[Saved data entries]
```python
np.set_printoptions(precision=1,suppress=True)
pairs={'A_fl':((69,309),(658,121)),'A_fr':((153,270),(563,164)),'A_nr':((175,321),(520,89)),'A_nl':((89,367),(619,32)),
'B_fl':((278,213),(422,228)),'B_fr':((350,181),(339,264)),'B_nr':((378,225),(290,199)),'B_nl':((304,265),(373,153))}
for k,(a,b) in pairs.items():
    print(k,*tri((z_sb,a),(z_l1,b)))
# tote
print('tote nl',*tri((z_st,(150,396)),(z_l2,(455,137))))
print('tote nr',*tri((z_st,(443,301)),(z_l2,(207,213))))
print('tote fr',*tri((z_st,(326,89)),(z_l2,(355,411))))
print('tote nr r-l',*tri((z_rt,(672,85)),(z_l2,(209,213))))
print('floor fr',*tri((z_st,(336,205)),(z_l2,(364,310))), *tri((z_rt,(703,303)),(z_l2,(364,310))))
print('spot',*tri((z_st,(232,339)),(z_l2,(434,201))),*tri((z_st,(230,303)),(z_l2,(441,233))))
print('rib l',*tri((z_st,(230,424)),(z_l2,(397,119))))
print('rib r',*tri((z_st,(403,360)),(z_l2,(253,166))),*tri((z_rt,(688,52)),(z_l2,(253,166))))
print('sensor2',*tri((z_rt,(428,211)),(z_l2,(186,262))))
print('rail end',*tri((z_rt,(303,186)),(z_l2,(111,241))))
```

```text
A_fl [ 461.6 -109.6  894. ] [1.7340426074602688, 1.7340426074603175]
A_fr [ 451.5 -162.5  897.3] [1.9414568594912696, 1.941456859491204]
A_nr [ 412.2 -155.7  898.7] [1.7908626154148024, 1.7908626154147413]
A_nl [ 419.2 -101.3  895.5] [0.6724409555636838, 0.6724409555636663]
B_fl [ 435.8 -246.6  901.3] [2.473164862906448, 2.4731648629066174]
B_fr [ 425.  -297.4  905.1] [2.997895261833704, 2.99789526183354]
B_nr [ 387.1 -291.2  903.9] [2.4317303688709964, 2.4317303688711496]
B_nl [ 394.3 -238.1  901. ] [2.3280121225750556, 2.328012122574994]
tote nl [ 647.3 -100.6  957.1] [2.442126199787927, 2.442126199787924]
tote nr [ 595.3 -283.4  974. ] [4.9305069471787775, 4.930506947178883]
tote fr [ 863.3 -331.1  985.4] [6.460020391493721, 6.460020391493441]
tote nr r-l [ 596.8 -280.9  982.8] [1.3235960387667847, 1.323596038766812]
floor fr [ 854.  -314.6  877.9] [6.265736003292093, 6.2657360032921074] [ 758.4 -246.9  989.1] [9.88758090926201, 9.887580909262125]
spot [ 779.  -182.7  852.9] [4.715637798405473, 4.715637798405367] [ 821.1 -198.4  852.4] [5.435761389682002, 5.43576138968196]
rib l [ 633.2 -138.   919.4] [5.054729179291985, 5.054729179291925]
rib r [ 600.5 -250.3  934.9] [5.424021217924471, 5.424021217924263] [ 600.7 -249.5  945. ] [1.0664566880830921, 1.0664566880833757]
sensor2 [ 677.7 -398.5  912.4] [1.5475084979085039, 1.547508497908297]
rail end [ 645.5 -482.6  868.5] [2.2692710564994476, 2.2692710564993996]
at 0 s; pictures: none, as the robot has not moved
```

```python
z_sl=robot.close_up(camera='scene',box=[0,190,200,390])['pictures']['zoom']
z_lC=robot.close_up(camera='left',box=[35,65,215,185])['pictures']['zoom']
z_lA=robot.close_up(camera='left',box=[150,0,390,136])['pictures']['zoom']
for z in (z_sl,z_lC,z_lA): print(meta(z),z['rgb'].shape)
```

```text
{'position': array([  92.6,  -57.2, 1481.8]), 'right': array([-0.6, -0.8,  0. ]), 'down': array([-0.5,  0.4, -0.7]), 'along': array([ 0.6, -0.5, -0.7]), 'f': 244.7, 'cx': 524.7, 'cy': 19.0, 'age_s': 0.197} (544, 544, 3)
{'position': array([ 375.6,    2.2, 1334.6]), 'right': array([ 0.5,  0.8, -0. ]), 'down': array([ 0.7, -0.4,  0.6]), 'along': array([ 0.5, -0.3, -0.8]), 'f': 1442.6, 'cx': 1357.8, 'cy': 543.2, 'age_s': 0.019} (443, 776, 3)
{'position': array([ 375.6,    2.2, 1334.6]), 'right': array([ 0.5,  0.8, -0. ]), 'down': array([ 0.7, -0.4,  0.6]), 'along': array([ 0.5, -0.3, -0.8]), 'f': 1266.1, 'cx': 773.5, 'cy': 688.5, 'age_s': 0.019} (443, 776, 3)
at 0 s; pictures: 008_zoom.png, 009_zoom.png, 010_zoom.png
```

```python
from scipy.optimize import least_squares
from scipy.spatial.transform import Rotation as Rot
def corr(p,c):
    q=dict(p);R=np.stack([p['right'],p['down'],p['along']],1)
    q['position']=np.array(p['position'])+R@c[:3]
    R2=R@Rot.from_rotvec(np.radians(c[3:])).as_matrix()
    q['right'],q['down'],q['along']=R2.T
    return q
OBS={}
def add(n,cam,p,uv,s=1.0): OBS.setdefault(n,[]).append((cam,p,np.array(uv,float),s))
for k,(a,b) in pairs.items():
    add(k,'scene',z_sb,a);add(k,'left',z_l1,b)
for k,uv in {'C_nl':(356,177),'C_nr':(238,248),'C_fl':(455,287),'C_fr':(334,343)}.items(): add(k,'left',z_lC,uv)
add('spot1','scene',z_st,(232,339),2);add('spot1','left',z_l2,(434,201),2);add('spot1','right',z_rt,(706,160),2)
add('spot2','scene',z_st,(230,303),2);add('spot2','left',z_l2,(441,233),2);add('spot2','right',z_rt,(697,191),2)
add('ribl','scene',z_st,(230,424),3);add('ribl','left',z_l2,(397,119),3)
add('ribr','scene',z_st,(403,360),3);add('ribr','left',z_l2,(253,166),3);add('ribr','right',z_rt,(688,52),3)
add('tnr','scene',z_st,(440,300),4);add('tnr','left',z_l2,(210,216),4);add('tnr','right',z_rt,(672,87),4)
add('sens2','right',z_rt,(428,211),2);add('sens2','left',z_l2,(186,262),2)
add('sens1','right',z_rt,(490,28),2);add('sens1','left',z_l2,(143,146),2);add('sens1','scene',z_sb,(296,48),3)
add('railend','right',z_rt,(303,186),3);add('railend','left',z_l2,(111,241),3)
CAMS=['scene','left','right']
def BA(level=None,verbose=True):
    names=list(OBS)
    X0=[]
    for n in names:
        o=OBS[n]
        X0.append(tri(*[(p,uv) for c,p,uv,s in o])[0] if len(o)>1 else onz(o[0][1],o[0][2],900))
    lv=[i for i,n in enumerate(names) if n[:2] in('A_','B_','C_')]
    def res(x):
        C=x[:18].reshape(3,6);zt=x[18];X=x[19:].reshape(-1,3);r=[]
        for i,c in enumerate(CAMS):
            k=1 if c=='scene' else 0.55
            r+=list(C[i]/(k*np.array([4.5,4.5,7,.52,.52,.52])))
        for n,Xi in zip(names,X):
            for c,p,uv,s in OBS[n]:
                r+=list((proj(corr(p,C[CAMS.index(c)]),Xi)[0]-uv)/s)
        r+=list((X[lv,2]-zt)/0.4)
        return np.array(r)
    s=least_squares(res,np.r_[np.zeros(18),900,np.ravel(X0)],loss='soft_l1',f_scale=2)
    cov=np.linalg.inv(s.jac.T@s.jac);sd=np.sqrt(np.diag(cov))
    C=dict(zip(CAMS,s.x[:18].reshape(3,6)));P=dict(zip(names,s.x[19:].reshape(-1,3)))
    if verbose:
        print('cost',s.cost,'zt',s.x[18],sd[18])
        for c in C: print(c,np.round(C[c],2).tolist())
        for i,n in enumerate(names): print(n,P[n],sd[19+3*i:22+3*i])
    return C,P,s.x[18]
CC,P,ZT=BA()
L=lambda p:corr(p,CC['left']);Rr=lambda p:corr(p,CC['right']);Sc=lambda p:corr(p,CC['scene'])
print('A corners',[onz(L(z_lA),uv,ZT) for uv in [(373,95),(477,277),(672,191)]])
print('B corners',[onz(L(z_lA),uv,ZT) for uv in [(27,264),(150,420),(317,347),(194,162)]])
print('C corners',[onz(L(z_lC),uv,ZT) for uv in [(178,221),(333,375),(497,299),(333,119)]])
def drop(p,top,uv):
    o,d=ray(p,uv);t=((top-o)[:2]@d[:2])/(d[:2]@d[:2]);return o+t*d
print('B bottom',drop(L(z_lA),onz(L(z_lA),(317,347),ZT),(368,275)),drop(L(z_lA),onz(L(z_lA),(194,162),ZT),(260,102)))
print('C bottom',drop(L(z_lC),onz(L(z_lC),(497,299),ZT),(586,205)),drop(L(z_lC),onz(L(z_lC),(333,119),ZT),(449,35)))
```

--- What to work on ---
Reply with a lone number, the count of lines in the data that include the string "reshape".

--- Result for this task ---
2